Despite Industry Turmoil, VCs Believe the Case for Telehealth Startups Is Stronger Than Ever

Samson Amore

Samson Amore is a reporter for dot.LA. He holds a degree in journalism from Emerson College. Send tips or pitches to samsonamore@dot.la and find him on Twitter @Samsonamore.

Despite Industry Turmoil, VCs Believe the Case for Telehealth Startups Is Stronger Than Ever
Photo by Intel Free Press

Telehealth startup Cerebral entered the medical tech scene two years ago, backed by over $400 million in venture funding and a promise: remote access to mental health professionals and treatment that could help patients with a range of behavioral challenges, from depression to anxiety to ADHD, all bundled in a neat monthly subscription priced at $100 per month.

But by May of this year, Cerebral’s practices began to crumble under scrutiny. The company’s problems accelerated when an ex-executive filed a lawsuit in April alleging he was fired for speaking out against the Cerebral’s tendency to over-prescribe ADHD stimulants. The lawsuit then led to a Justice Department investigation into the company’s “possible violations” of the federal Controlled Substances Act, which is still pending alongside a separate inquiry from the Drug Enforcement Administration.


After the investigation, Cerebral fell on hard times. It paused prescriptions for ADHD medication for new patients and former CEO Kyle Robertson was ousted in May. But the strategy never panned out. This week, Cerebral announced it would cut 20% of staff, an estimated 400 people.

Cerebral’s troubles have rippled throughout the industry. One of the company’s partners, Truepill, a tech platform that helps telehealth companies offer prescriptions and diagnostics conducted its fourth round of layoffs in September. Noom, a similar telehealth coaching platform, laid off roughly 500 people and lost its CFO earlier this month.

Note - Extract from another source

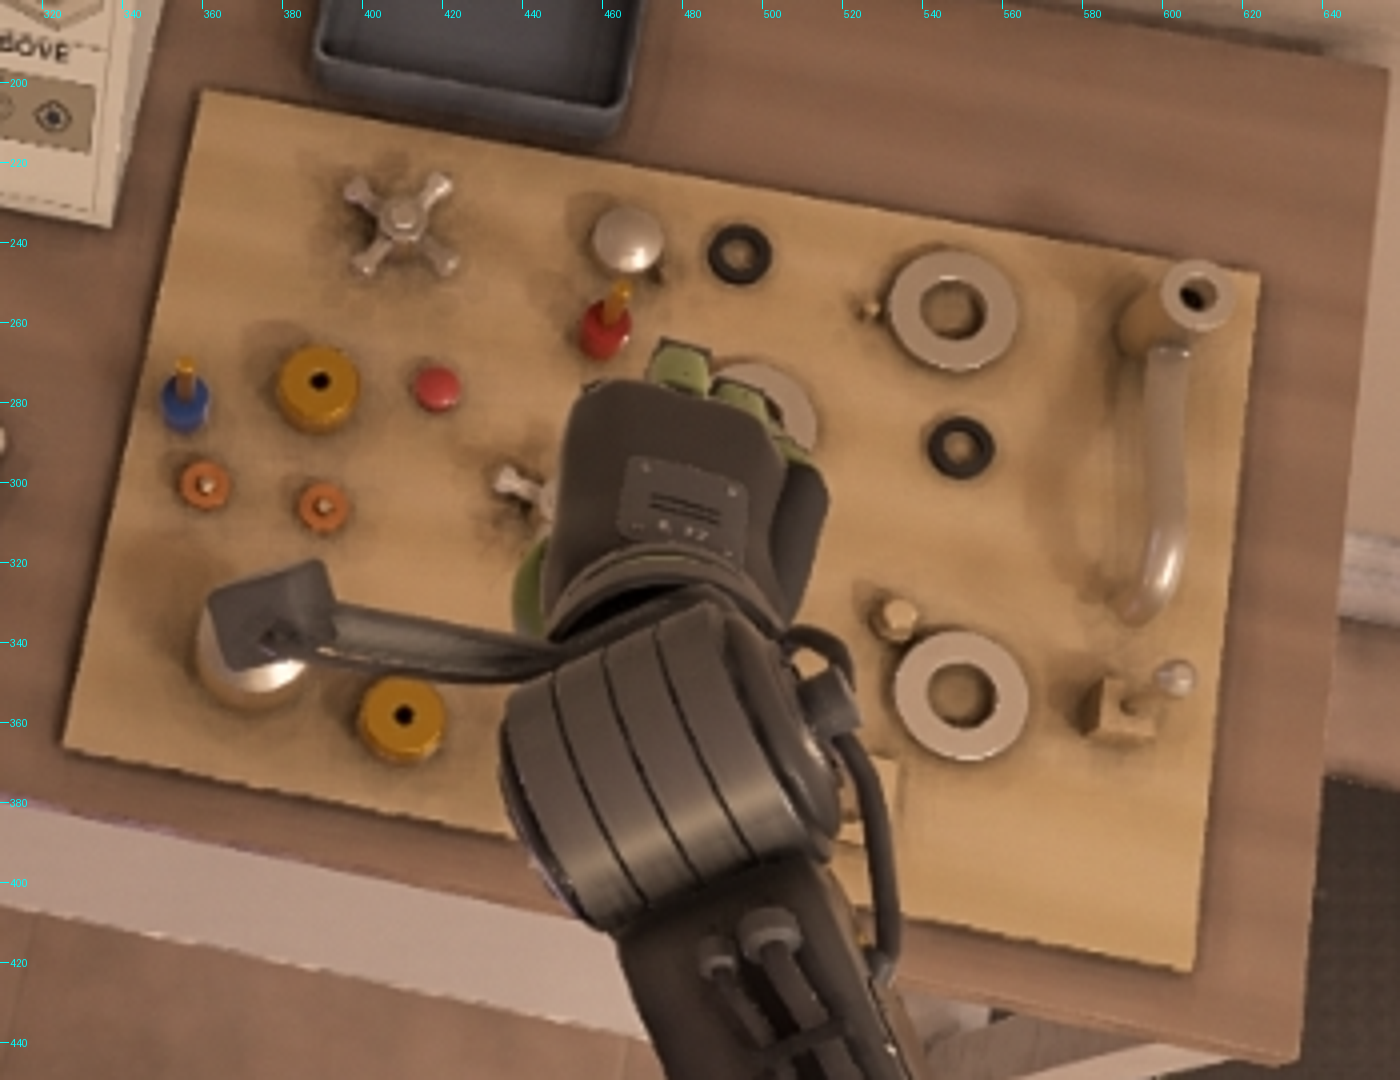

But despite all the turmoil in the telehealth landscape, local venture capitalists say they don’t anticipate these issues to be a harbinger of doom for the entire industry. In fact, the VCs dot.LA spoke with said they believe the use case for telehealth and digital doctor’s visits is stronger than ever as COVID-19 cases and other infections are expected to tick up during the winter.

“There was definitely a correction in the market due to the amount of cash that has entered the digital health space in past years,” Upfront Ventures investor Kesar Varma told dot.LA. He said he’s seen less funding go towards health tech in recent months – part of the overall funding slowdown as VCs remain cautious about investing their accumulated wealth – and that investors are more keen to wait for healthtech startups to prove a proof of concept before backing later rounds.

Still, Varma noted that in the wake of Cerebral’s public flame-out, investors are more cautious. He said that when companies that raised at massive revenue multiples struggle, it trickles down to smaller startups.

“I think there was a view that telehealth could be applied to every type of care delivery modality, but there are some areas of healthcare where an in-person meeting will always be preferred by the patient,” Varma added. “We do believe that things like teletherapy are here to stay, it's just important to grow in a sustainable and thoughtful manner and not overpromise.”

Varma wasn’t the only local investor who said they thought the telehealth landscape over-expanded.

“Investors pumped the brakes on ‘general’ VC investing, based on the narrative behind the April 1 NASDAQ downturn,” explained Jay Goss, partner at Pasadena-based health investment fund Wavemaker Three-Sixty Health. “In short, health-tech investing is down, but for lots of good reasons, it’s down slightly less than non-health-tech.”

Goss pointed to some of the use cases – other than therapy and online prescriptions – where telehealth could really fill a need as one reason why he’s still optimistic about the industry at large. In particular, he said “a lot of use cases where the patient simply prefers it,” and provided the example of new mothers accessing “lactation consultants at 2 in the morning.” In addition, Goss said there’s a high demand for care and simply not enough physical space at doctors offices or hospitals, which led to excruciating wait times during the pandemic.

“On the supply side, we are simply running out of supply,” Goss added. “In urban and rural markets, we don’t have enough hospital beds and clinics and the problem gets worse as the senior population grows.” Moreover, there’s already a huge clinician shortage, which only got worse during the pandemic due to burn-out. “As a society, we must start taking care of people outside the four walls of a hospital or clinic,” Goss said.

So while Cerebral’s use case for prescribing antidepressants to virtual clientele might not be the most viable long-term business model, there is definitely a growing need for telehealth that can accommodate patients who can’t come in for a physical appointment. The Cerebral saga might be a cautionary tale, but it could also be a valuable learning experience for both investors and founders looking to create the next generation of telehealth unicorns.